Live a healthy life by knowing the changes in your body with the growing age. It is important to know about the drastic changes your body goes through every ten years and understand the women’s health concerns. Knowing the risks of women’s health could help fight the illness before the symptoms affect your body. This International Women’s Day, make a resolution to look for the signs of health problems and stay fit. Celebrate by taking care of yourself with the following tips and fight the signs of health problems.
In your 20s
Annual checkups: Establishing annual checkups would be the first thing to do when you turn 20. It is crucial to take charge of yourself and keep any possible women’s ailments at bay. Visit a primary care professional and establish a routine. Experts say that routine annual health checkups are the best way to battle women’s health concerns. Regular tests help detect problems with BMI, thyroid, cholesterol, and the blood pressure.
Time to eat well: Avoid smoking, drinking, and junk food. Unhealthy habits usually leave trails of sickness all through one’s life. And in the 20s, it is the right time to start following a good regime because the damage may become irreversible after a few decades.
Get checked for STDs: Women are prone to getting sexually transmitted diseases mostly between the ages of 19-24. So, in order to be careful about this particular women’s ailment, it is important to get an annual Pap smear, which checks for the presence of Human Papillomavirus (HPV). One also needs to get tested for Chlamydia and gonorrhea.

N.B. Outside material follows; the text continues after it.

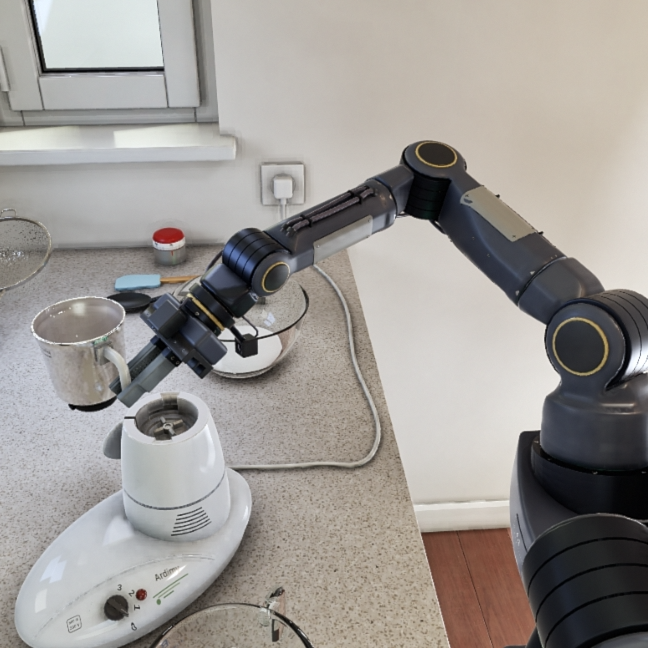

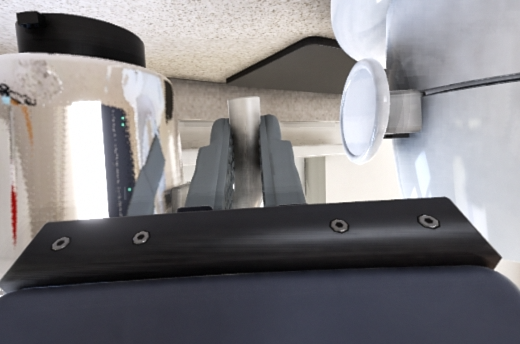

Calcium and vitamin D: It is a misconception that women need not worry about osteoporosis until they cross the middle age. More than 90% of our bone mass is developed by the time we reach our early 20s. For a healthy bone structure in the latter part of life, a good intake of minerals is necessary right from a young age. Optimal amounts would be 1200 mg of calcium and 1000 IU of vitamin D, every day.
In your 30s
Check the weighing scale: As the metabolism starts to weaken around 35, it is the time when most women start worrying about their weight. Try and make some time for exercises in your routine. It could be walking some flight of stairs, walking to your workplace, or running after meals and all this will work as good obesity treatment.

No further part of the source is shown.